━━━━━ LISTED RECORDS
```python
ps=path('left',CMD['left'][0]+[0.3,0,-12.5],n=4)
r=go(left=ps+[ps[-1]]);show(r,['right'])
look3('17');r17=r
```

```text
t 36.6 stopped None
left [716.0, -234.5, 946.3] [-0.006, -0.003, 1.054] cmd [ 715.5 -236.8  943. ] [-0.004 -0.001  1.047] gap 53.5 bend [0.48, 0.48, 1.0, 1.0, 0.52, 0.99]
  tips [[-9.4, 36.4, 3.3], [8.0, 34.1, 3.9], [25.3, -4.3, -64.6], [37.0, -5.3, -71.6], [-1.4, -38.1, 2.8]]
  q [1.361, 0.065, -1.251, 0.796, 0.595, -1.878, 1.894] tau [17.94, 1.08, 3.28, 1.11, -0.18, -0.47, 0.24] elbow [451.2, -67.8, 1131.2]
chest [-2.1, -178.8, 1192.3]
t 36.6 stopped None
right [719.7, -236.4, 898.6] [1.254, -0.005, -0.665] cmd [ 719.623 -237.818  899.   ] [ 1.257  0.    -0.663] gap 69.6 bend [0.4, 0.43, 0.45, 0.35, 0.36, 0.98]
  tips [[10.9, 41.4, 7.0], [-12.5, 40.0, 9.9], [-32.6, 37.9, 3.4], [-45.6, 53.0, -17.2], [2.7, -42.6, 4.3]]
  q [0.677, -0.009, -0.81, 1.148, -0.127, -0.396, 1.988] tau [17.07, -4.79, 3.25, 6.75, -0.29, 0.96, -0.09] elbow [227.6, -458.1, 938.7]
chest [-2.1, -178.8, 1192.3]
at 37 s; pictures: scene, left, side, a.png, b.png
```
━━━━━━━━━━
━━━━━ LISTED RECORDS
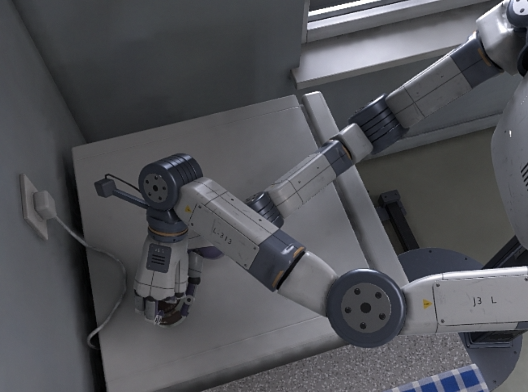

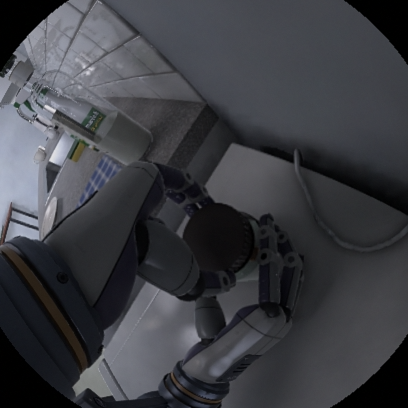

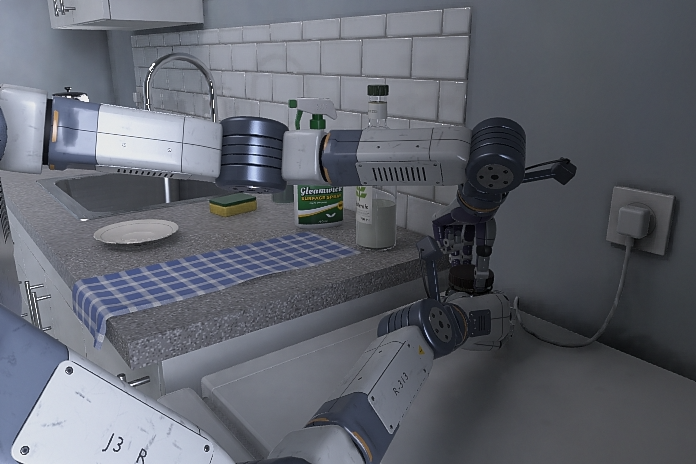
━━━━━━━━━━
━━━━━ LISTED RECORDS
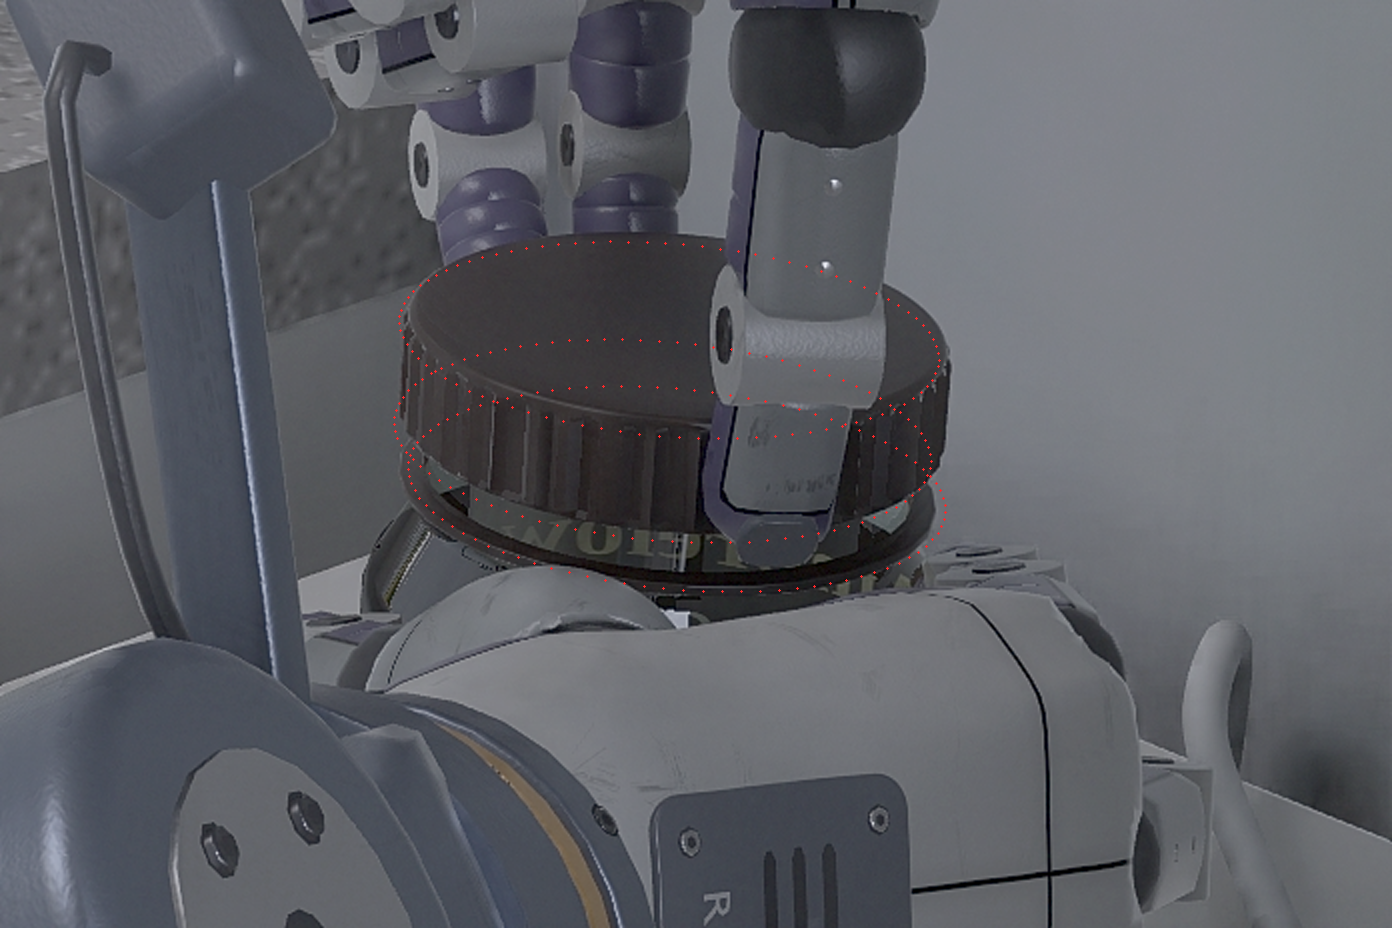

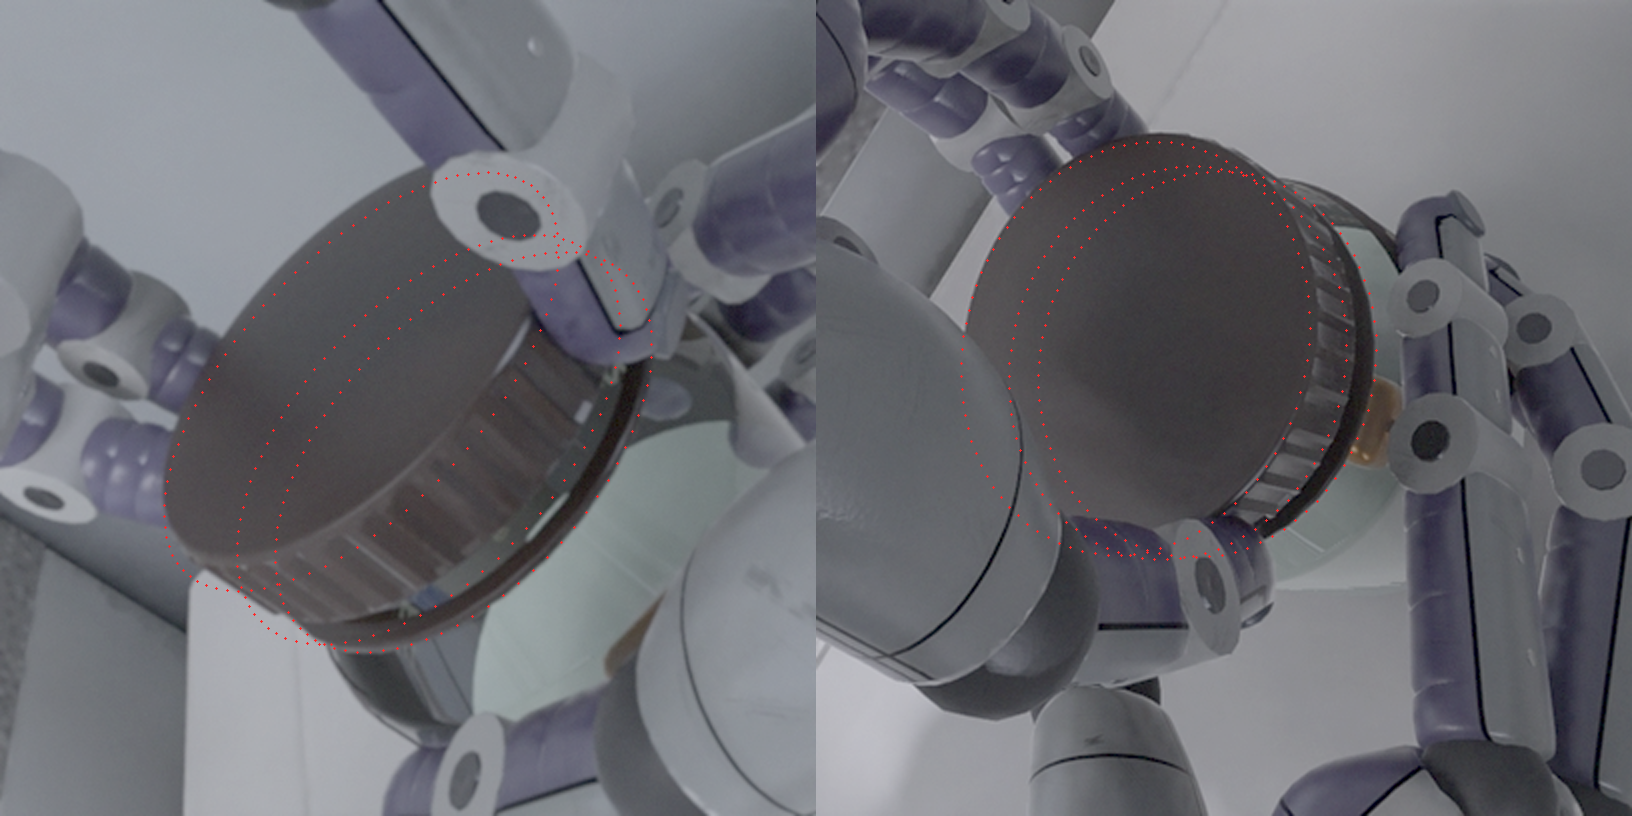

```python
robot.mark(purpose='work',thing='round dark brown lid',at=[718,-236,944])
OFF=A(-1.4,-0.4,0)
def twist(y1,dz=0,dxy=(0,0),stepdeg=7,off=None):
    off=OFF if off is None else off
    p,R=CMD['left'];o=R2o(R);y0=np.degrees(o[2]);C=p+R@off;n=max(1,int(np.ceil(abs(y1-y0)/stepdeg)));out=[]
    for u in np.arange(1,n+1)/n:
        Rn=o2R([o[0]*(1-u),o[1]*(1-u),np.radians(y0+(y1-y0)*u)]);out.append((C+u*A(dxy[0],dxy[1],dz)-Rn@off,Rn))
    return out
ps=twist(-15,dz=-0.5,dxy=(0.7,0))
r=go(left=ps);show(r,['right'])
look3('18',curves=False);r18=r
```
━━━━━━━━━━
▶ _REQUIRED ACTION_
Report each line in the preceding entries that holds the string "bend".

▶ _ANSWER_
left [716.0, -234.5, 946.3] [-0.006, -0.003, 1.054] cmd [ 715.5 -236.8  943. ] [-0.004 -0.001  1.047] gap 53.5 bend [0.48, 0.48, 1.0, 1.0, 0.52, 0.99]
right [719.7, -236.4, 898.6] [1.254, -0.005, -0.665] cmd [ 719.623 -237.818  899.   ] [ 1.257  0.    -0.663] gap 69.6 bend [0.4, 0.43, 0.45, 0.35, 0.36, 0.98]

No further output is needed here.